Nigeria did fracture once, however, and it is this story that Chinua Achebe, a giant of African letters, tells. His memoir of the moment describes when the country, yoked together artificially by British colonizers, split apart at a cost of more than a million lives.
Nigeria is the Texas of Africa: it’s big and loud and brash, a place of huge potential, untapped talent, murderous conflict and petroleum riches. It also has a singular capacity for irony and self-reflection that is both cultural habit and survival tactic. It is difficult and often dangerous to get by in Nigeria unless you are a fortunate member of the infinitesimally small and mostly corrupt oil-fed elite. Acute awareness of your surroundings is a necessity; along with it goes another Nigerian trait, thinking and dreaming big.

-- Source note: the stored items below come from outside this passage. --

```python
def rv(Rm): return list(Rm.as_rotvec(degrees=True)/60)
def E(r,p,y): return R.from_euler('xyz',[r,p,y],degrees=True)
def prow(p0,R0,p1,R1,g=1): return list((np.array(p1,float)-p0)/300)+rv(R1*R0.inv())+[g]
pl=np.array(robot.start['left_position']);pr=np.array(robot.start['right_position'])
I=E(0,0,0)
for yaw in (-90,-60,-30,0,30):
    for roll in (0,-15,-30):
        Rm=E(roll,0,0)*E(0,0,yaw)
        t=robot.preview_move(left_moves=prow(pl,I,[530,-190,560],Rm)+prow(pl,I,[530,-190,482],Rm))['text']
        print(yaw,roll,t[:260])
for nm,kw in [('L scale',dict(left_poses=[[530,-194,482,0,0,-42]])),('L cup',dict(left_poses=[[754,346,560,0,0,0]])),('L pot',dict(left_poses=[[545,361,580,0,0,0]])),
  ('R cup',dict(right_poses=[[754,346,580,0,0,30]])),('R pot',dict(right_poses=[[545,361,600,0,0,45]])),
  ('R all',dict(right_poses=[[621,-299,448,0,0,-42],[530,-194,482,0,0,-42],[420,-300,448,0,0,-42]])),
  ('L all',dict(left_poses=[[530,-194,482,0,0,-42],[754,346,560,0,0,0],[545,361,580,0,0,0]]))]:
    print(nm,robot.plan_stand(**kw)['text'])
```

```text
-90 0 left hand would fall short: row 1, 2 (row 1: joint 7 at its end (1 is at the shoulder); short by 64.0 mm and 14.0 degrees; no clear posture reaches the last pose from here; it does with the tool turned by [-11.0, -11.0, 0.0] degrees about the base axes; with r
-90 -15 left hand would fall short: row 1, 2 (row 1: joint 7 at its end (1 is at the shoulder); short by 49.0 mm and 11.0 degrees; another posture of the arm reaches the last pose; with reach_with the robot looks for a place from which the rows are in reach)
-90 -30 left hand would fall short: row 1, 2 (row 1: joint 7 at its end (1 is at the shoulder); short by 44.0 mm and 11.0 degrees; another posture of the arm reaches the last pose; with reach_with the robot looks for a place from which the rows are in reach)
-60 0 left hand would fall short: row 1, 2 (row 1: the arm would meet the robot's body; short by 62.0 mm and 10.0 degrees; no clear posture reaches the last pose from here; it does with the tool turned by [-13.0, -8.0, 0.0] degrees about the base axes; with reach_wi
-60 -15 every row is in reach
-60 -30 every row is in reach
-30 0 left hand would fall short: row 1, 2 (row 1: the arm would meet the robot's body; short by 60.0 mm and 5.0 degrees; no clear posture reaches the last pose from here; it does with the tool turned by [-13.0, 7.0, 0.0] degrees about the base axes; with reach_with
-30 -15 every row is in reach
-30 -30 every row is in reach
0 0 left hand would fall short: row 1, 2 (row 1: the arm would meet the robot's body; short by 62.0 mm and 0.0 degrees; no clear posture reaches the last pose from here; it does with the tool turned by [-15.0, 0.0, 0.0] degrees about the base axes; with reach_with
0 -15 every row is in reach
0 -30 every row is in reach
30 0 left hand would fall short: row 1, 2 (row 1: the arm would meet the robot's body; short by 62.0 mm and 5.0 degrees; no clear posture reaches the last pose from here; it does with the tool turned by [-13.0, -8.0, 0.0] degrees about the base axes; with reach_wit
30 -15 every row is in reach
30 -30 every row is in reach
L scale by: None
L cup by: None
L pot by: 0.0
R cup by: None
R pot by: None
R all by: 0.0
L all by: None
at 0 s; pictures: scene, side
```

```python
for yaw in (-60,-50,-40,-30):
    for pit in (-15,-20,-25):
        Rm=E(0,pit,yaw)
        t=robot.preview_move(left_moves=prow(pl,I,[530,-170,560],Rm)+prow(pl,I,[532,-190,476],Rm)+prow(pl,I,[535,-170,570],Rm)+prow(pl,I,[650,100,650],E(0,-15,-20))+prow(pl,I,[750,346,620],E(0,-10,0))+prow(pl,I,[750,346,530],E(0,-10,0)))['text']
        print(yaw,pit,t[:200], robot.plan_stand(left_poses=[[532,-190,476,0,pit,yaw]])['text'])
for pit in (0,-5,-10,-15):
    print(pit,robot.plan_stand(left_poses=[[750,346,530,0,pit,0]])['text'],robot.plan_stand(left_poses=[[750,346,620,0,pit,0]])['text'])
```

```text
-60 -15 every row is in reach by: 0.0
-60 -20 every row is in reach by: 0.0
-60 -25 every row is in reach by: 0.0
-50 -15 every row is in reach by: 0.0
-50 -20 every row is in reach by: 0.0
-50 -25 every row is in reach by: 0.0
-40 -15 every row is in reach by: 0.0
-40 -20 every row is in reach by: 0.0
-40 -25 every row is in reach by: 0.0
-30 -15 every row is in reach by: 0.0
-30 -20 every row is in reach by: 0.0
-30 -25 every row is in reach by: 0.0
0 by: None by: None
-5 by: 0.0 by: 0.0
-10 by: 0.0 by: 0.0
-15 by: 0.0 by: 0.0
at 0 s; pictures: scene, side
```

All these characteristics were in play when the nightmare for weak nation-states became reality in 1967. Seven years after Nigerian independence, the prosperous Ibos, dominant in the eastern part of the country and targets of persecution and pogroms, declared their independence. Led by the charismatic Oxford-educated, Shakespeare-loving Col. Odumegwu Ojukwu, the fledgling nation called itself the Republic of Biafra. Achebe, an Ibo himself and the new country’s pre-eminent intellectual, a product of Nigeria’s finest English-style schools and author of “Things Fall Apart” — soon went to work at Biafra’s Ministry of Information, serving as special envoy and chairman of a committee charged with writing a constitution for the new country.
The architects of Biafra were correct in their frustration with the Nigerian government, which did not intervene as thousands of Ibos were massacred. But they were deluding themselves that Biafra was viable. The nascent state had virtually no chance of survival once the authorities in Lagos decided they were going to stamp out the secession in what they called a “police action.” Was Biafra ever really a “country,” as Achebe would have it? It had ministries, oil wells, a ragtag army, an often-shifting capital, official cars (Achebe had one) and a famous airstrip. But as a “country,” it was stillborn.
Nonetheless, for over two brutal years, the Biafran war dragged on at the insistence of Ojukwu — described as “brooding, detached and sometimes imperious” in a 1969 New York Times profile by Lloyd Garrison — and meddling international players. Hundreds of thousands of civilians were killed. As many as 6,000 a day starved to death once the federal government blockaded the ever diminishing Republic of Biafra. But Ojukwu refused to give up. The final death toll was estimated at between one and three million people.